Он шел незаметно, его походка была осторожной, что присуще дикарю, воспитанному джунглями, он крался, как собака динго, мимо отдельных домов европейских поселенцев, избегая показываться в свете электрических ламп, которые окружали особняк губернатора; почти бегом он промчался мимо церкви отцов-иезуитов, построенной из красного кирпича, держась ближе к теням рожковых деревьев. Как вдруг желтый квадрат света рассек темноту, хаусский канонир Джонни Мортимер вышел из офицерской столовой и с важным видом отправился отдыхать в комнату в отеле, владельцем которого был Леопольд де Лисбоа де Соуза, португалец с западного побережья. Его присутствие в колонии стало вечным бельмом на глазу всех респектабельных белых и большинства уважаемых чернокожих в маленьком портовом поселении.
Ни для кого не было секретом, что де Соуза совершил почти все возможные преступления в Африке, начиная от торговли рабами, незаконного ввоза оружия, нелегальной скупки алмазов, заканчивая другими, менее заметными проступками, которые тесно связаны с районом святого Жака Марсельского. Но он всегда оставался очень изворотливым. Его ни разу не смогли поймать, хотя и было предпринято довольно много попыток и уловок. А награда за любую информацию, нужную для поимки де Соуза, предложенная сэром Чарльзом Лейном-Фоксом, губернатором колонии, из своего личного состояния, уже около пяти лет оставалась невостребованной.
Стояла непроницаемо-черная ночь. Кислый, лихорадочный запах повис в воздухе, плотно покрывая весь мир, стены и крыши домов. И никто, ни одна живая душа не увидела завернутую в покрывало бородатую фигуру, которая прокралась из джунглей. Никто не видел, как он вошел в заднюю залу Гранд-отеля, даже не слышал, как он покупал еду, питье и опиум. Молчал и де Соуза, который вытащил пару крупных алмазов из леопардового мешочка. Никто его не заметил, кроме М’Кинди.
Это был высохший, татуированный, плосколицый житель Балоло, изгой из своего племени, который оказался здесь по явно неприятным причинам, причинам, о которых еще не написан ни один рассказ, по тем причинам, по которым араб нанял его в качестве шпиона, чтобы собирать скрытую информацию.
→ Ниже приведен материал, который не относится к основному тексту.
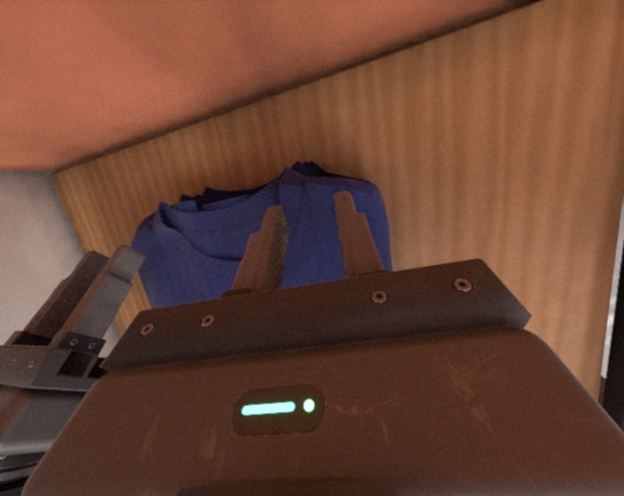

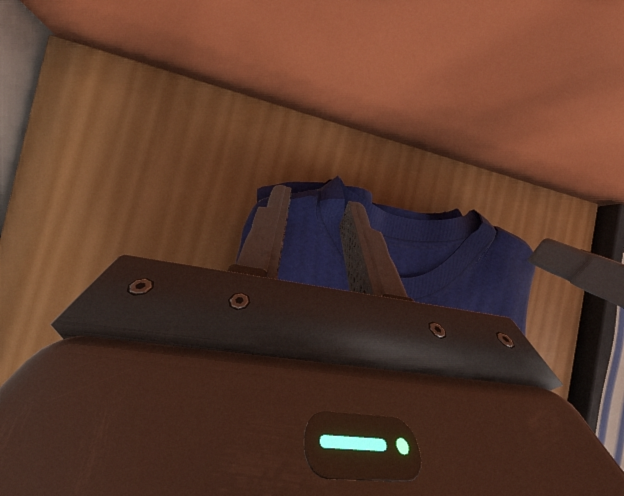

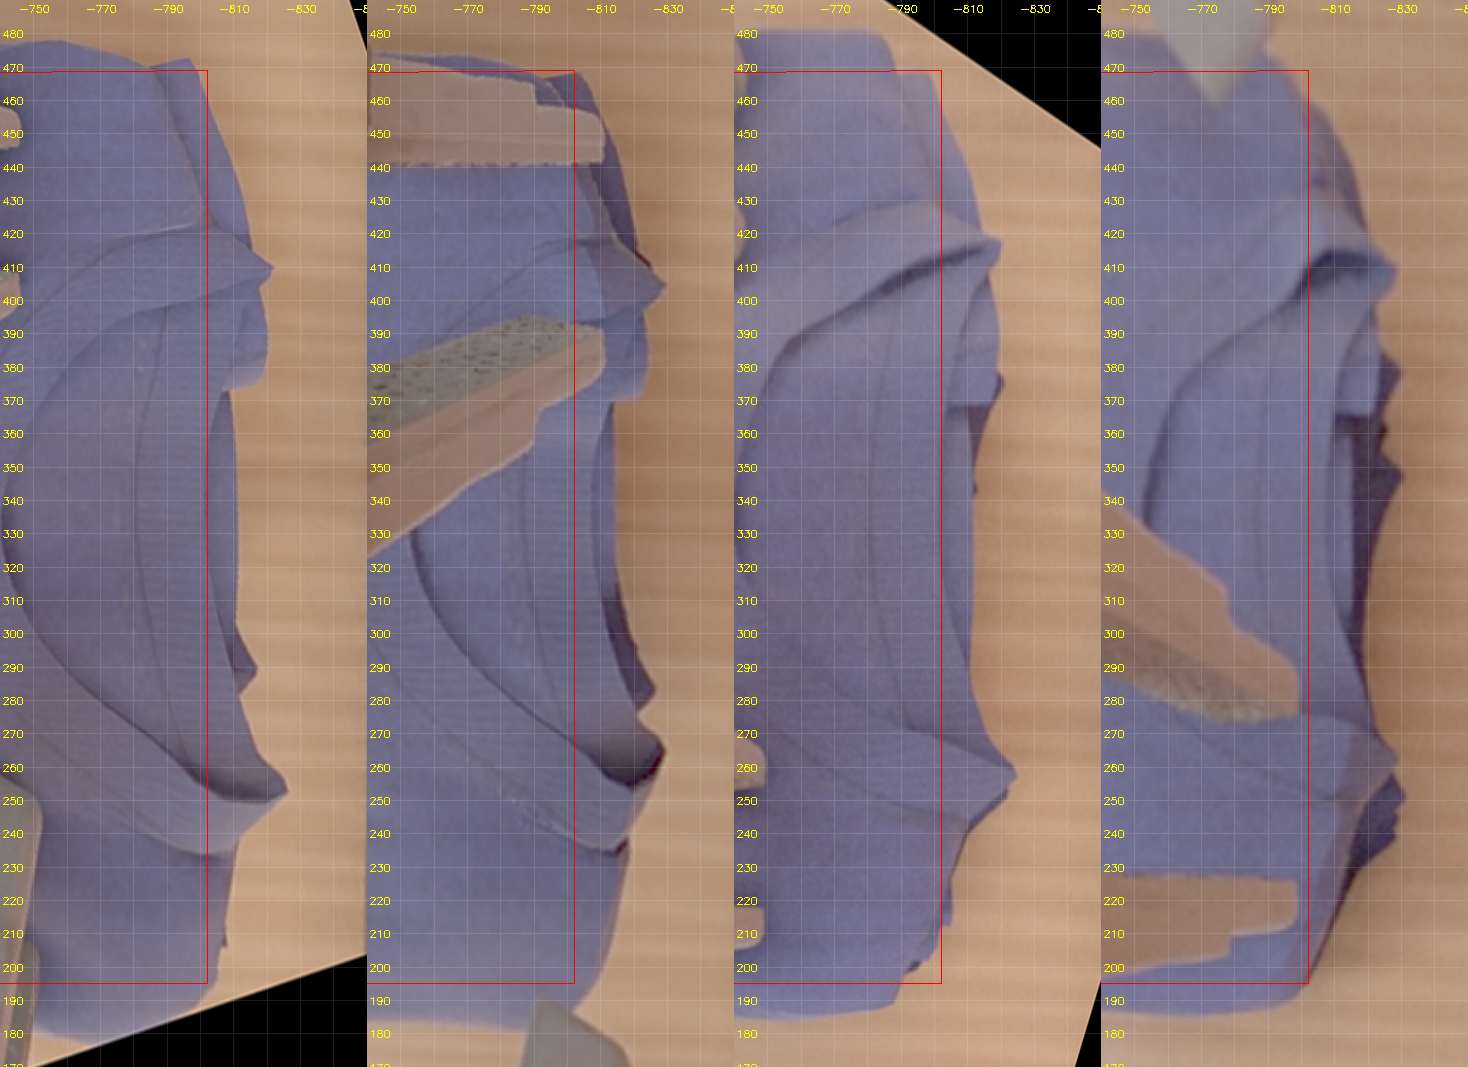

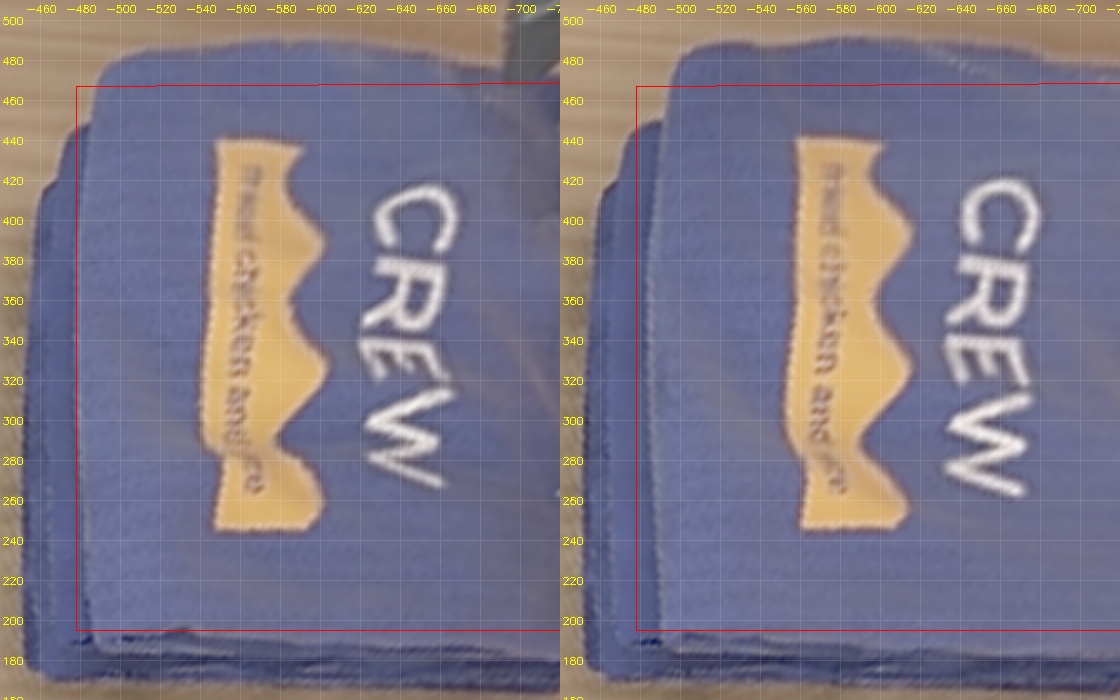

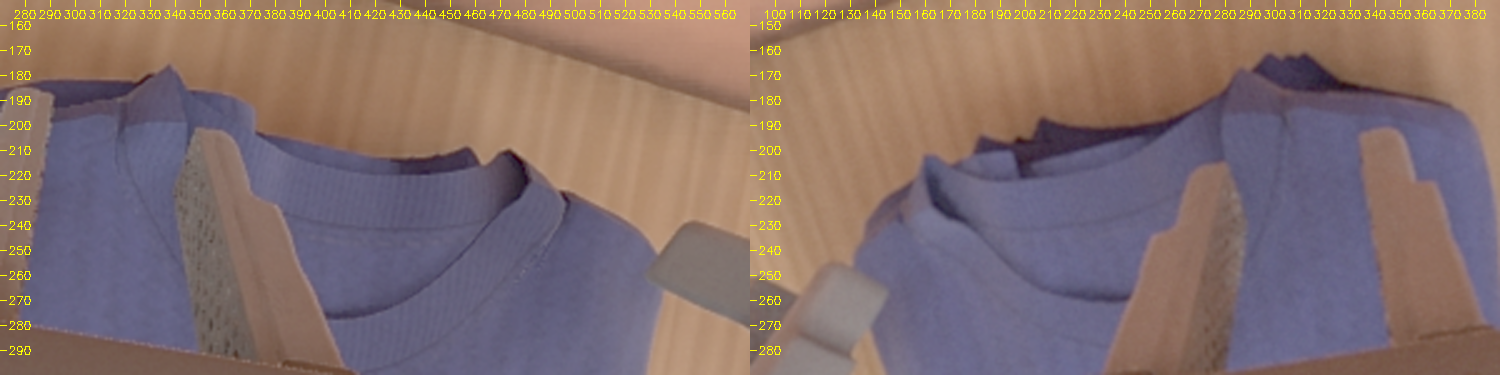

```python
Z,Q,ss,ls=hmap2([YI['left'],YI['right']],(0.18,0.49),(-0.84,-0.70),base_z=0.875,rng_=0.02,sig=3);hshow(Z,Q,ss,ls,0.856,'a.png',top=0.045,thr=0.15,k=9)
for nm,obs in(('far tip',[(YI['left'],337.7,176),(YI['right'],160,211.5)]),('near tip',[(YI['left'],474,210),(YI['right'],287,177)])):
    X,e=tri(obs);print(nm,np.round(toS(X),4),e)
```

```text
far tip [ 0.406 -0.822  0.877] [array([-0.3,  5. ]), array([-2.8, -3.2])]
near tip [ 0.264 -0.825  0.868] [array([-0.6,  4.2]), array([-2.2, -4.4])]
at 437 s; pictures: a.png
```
Три минуты спустя после того, как человек из джунглей вошел в отель, М’Кинди низко поклонился в гостиной, вытянув руки, перед Махмудом Али Даудом, что было довольно типично для араба, словно и не покидавшего свой родной Дамаск. Под ногами мужчин был блестящий, мозаичный, мраморный пол, на котором лежали маленькие, шелковые, мягкие персидские ковры. В углу стояли высокие подсвечники из дерева с позолотой, в них торчали большие свечи шафранно-желтого, пахнущего воска. Панель из плиток на стенах мягко светилась перламутрово-синим, нефритовым и тусклым оранжевым светом. Крошечные окна были закрыты шторами. В комнате почти не имелось никакой мебели, кроме мастабы, длинной, низкой, покрытой коврами и подушками скамьи, древней мавританской лепнины, огромной, усеянной бирюзой водопроводной трубы и резного, инкрустированного стола из пальмового дерева, на котором лежали личные вещи араба: бутылка святой замзамской воды, кофейные чашки с выгравированными медными ручками, бутылочки с ароматическими маслами, пара случайных книг, небольшой карманный Коран, кусок мягкой бухарской кожи и прекрасная черно-золотая ткань для тюрбана, свернутая как змея.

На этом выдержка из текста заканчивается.